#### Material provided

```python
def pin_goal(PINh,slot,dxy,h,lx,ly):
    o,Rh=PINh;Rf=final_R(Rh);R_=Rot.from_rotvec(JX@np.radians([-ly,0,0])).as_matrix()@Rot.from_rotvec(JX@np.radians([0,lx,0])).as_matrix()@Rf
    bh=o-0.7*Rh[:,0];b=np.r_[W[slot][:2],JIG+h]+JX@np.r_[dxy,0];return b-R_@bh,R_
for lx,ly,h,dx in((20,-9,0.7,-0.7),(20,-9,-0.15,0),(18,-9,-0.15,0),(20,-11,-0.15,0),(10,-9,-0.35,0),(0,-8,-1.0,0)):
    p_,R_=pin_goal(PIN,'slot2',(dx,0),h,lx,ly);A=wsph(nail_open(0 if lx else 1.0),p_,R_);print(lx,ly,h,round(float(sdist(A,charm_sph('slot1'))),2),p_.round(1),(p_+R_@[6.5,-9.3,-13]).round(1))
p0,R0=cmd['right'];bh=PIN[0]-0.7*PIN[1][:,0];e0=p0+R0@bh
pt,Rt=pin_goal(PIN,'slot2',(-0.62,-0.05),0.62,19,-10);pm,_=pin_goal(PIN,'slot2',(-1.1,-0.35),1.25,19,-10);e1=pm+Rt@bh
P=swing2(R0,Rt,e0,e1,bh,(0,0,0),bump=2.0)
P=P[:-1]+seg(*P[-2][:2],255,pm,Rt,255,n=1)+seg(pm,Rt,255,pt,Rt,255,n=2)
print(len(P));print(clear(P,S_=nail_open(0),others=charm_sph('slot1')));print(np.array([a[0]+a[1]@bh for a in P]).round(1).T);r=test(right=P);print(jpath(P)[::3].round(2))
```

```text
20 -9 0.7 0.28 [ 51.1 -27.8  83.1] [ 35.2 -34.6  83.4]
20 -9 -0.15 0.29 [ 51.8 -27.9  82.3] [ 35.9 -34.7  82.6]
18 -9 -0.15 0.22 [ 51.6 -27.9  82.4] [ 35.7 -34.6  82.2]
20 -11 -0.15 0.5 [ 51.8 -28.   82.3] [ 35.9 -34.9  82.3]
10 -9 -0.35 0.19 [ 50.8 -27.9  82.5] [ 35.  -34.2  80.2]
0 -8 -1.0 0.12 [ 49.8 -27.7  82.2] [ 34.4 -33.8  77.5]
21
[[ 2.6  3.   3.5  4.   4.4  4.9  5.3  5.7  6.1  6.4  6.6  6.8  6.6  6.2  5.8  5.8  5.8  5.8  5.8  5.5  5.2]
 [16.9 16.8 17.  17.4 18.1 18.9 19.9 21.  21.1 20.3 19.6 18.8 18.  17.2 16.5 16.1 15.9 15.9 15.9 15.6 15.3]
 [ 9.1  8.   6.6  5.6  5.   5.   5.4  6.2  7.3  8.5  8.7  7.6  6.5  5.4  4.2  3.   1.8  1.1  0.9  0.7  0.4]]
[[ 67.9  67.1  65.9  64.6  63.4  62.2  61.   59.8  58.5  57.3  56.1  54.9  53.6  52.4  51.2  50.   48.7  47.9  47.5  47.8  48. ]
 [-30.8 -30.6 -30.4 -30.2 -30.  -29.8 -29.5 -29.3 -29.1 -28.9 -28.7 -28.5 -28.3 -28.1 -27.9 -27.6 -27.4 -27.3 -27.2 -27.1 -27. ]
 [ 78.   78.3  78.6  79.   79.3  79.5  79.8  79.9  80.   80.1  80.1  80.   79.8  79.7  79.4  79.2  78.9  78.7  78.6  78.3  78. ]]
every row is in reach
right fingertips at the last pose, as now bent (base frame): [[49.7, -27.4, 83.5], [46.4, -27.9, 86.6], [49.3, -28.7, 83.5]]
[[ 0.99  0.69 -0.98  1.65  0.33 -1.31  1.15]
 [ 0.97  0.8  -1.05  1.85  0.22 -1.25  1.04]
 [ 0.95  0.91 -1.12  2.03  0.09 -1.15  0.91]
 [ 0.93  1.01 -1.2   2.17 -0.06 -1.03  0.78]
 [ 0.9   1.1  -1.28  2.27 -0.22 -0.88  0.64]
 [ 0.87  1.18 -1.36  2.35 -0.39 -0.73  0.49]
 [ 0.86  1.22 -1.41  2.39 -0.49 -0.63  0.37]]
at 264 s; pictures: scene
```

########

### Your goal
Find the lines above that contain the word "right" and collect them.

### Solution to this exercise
p0,R0=cmd['right'];bh=PIN[0]-0.7*PIN[1][:,0];e0=p0+R0@bh
print(len(P));print(clear(P,S_=nail_open(0),others=charm_sph('slot1')));print(np.array([a[0]+a[1]@bh for a in P]).round(1).T);r=test(right=P);print(jpath(P)[::3].round(2))
right fingertips at the last pose, as now bent (base frame): [[49.7, -27.4, 83.5], [46.4, -27.9, 86.6], [49.3, -28.7, 83.5]]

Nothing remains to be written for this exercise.